Les critiques contemporains saluent majoritairement ce roman qui réussit à insuffler une nouvelle dimension au personnage de Lupin. Certains le considèrent comme l’un des meilleurs opus de la série depuis « 813 ». La complexité des personnages, la densité de l’intrigue et l’atmosphère mêlant mystère et fantastique sont particulièrement appréciées. Néanmoins, quelques voix s’élèvent contre le traitement parfois stéréotypé des personnages féminins, reflet des préjugés de l’époque.

Le roman a connu plusieurs adaptations, notamment en bande dessinée avec « La Comtesse de Cagliostro » et « Cagliostro ou la naissance d’Arsène Lupin ». Au Japon, il a inspiré le film « Nanatsu-no Houseki ». L’importance du roman dans la mythologie lupinienne a également conduit Laurent Benosa à publier une enquête cartographique et iconographique sur l’œuvre.

Aux éditions LE LIVRE DE POCHE ; 349 pages.


9. La Demoiselle aux yeux verts (1927)

Disponible sur Amazon Disponible à la Fnac

Résumé

Le baron Raoul de Limézy flâne sur les boulevards parisiens quand son attention est attirée par un curieux manège : un homme suit discrètement une touriste anglaise aux yeux bleus. Par amusement, Lupin – car c’est lui qui se cache sous cette identité – décide d’observer la scène. Cette filature le mène jusqu’à une pâtisserie où il croise le regard d’une troublante inconnue aux yeux verts.

Une série d’événements dramatiques s’enchaîne alors : une altercation dans la rue, une agression dans un train de nuit, un meurtre mystérieux. Au cœur de cette affaire se trouve Aurélie, la jeune femme aux yeux verts, héritière d’un secret convoité par plusieurs groupes de malfaiteurs. Entre un commissaire revanchard, un beau-père énigmatique et des bandes rivales qui s’affrontent dans l’ombre, Lupin devra déployer tous ses talents pour protéger celle dont il est tombé amoureux.

Autour du livre

Maurice Leblanc conçoit « La Demoiselle aux yeux verts » lors de deux séjours en Auvergne : à l’automne 1923 à Chamalières, puis à l’automne 1924 au Thermal-Palace de Vichy. Cette genèse particulière transparaît dans l’histoire, puisque l’intrigue se dénoue justement dans cette région française. Publié initialement en feuilletons quotidiens dans « Le Journal » du 8 décembre 1926 au 18 janvier 1927, le roman paraît ensuite en librairie aux Éditions Pierre Lafitte le 29 juin 1927. Le succès est immédiat : après un premier tirage à 8 000 exemplaires, l’éditeur lance deux nouveaux tirages de 3 000 puis 6 000 exemplaires en juillet et août de la même année.

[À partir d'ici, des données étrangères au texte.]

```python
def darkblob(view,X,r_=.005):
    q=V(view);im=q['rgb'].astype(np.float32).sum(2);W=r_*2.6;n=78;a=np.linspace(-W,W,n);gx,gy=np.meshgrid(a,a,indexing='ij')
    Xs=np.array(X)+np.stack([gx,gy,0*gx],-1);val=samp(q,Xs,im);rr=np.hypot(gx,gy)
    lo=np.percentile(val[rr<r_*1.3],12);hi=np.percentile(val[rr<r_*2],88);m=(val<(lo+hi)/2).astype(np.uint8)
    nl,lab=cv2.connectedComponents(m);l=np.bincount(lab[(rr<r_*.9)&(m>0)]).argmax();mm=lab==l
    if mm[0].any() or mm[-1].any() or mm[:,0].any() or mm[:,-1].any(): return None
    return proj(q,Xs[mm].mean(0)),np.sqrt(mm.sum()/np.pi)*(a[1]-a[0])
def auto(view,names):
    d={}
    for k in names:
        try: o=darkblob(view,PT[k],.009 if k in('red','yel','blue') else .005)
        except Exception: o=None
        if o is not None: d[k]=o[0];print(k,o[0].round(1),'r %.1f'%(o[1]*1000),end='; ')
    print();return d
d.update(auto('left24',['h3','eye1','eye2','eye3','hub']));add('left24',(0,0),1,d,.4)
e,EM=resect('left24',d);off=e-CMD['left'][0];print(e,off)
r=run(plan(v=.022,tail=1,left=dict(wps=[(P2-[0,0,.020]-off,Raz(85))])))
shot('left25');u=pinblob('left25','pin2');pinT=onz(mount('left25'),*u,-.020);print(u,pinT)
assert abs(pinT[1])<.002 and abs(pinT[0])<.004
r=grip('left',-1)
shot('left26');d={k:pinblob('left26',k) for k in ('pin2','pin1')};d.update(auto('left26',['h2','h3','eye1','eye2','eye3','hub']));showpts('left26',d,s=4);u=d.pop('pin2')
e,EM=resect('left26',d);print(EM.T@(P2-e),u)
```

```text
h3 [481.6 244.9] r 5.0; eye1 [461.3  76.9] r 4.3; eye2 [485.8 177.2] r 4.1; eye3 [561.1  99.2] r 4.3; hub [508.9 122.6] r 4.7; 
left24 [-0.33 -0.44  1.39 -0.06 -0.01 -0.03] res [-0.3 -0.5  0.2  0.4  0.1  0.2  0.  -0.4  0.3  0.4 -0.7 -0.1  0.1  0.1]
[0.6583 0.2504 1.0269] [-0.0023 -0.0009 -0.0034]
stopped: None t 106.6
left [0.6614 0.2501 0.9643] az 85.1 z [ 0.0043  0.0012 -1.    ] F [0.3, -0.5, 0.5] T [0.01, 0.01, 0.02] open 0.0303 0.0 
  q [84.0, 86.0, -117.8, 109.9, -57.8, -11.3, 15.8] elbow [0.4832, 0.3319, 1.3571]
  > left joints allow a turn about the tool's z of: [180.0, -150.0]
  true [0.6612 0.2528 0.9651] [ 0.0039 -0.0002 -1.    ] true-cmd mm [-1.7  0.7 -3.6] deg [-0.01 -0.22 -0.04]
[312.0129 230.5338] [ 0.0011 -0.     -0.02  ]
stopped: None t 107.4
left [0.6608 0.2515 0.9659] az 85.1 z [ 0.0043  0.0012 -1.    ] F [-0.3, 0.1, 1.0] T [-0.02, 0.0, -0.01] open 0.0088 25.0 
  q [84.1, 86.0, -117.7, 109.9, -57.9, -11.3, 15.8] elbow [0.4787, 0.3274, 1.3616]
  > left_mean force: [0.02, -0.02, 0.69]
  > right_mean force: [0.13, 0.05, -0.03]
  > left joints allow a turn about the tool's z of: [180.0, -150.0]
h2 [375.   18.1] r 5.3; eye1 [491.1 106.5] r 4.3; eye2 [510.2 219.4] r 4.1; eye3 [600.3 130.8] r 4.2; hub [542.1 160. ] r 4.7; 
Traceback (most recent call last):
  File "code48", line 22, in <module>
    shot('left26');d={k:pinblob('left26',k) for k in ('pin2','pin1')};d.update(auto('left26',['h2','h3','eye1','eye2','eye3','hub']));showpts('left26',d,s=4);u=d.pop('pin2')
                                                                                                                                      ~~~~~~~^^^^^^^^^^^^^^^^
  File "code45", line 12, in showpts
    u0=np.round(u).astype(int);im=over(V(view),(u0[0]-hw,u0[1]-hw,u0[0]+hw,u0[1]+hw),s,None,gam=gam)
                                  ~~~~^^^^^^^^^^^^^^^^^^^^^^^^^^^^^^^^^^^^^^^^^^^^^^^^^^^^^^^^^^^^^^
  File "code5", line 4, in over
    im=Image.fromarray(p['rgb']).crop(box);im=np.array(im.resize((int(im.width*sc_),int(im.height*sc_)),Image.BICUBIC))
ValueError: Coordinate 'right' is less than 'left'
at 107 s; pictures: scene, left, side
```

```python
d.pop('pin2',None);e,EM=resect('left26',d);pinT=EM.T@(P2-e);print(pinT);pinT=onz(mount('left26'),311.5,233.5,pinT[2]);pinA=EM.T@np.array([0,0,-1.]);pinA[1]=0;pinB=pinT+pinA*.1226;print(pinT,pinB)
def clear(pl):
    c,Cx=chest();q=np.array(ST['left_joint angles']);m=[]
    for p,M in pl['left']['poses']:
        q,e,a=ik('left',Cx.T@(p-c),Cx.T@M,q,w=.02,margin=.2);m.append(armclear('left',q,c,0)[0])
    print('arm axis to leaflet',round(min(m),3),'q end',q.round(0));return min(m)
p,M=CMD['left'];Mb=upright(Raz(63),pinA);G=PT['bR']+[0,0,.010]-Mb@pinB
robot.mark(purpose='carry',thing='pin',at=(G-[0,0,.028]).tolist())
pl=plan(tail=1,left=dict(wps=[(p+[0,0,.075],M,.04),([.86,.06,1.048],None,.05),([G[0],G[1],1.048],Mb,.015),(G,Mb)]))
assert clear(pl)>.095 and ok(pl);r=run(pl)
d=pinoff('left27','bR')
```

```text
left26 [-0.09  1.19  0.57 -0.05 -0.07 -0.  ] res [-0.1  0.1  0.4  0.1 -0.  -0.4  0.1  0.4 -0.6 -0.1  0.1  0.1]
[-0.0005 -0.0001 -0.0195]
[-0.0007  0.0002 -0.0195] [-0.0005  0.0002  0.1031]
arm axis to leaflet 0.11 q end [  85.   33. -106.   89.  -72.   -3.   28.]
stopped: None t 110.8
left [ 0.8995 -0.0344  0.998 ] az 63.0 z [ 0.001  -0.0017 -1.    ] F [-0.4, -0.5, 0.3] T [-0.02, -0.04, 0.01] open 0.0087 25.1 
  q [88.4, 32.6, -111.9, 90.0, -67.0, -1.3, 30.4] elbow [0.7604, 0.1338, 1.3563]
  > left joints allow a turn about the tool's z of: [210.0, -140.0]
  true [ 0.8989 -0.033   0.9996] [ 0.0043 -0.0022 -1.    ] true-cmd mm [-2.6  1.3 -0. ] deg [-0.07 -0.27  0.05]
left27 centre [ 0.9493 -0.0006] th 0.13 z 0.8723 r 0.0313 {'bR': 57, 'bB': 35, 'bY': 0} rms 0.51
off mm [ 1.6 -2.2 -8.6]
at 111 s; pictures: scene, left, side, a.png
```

Dans cet opus, Leblanc s’éloigne des schémas habituels des aventures de son héros. Arsène Lupin délaisse momentanément ses activités de cambrioleur pour endosser le rôle d’un enquêteur, à la manière d’un Sherlock Holmes. Cette mutation du personnage s’accompagne d’un changement de ton : l’humour et la légèreté cèdent progressivement la place à une atmosphère plus romanesque, teintée de mystère.

Lupin y apparaît plus vulnérable, plus humain : il commet des erreurs, se laisse déborder par ses émotions et perd momentanément sa légendaire maîtrise des événements. Cette fragilité nouvelle contraste avec l’image du gentleman-cambrioleur infaillible des premiers romans.

La structure narrative joue habilement sur l’alternance des points de vue, passant de la vision personnelle des événements narrés par Lupin à celle d’un spectateur extérieur. Cette construction permet de saisir la façon dont le héros s’adapte aux situations, improvise et saisit les opportunités qui se présentent à lui.

L’accueil critique se révèle contrasté. Si certains saluent la complexité de l’intrigue et l’évolution du personnage principal, d’autres regrettent l’aspect parfois alambiqué de l’histoire. Le personnage de la demoiselle aux yeux verts divise également : tandis que certains critiques apprécient sa dimension mystérieuse, d’autres la jugent trop effacée comparée à d’autres héroïnes lupiniennes.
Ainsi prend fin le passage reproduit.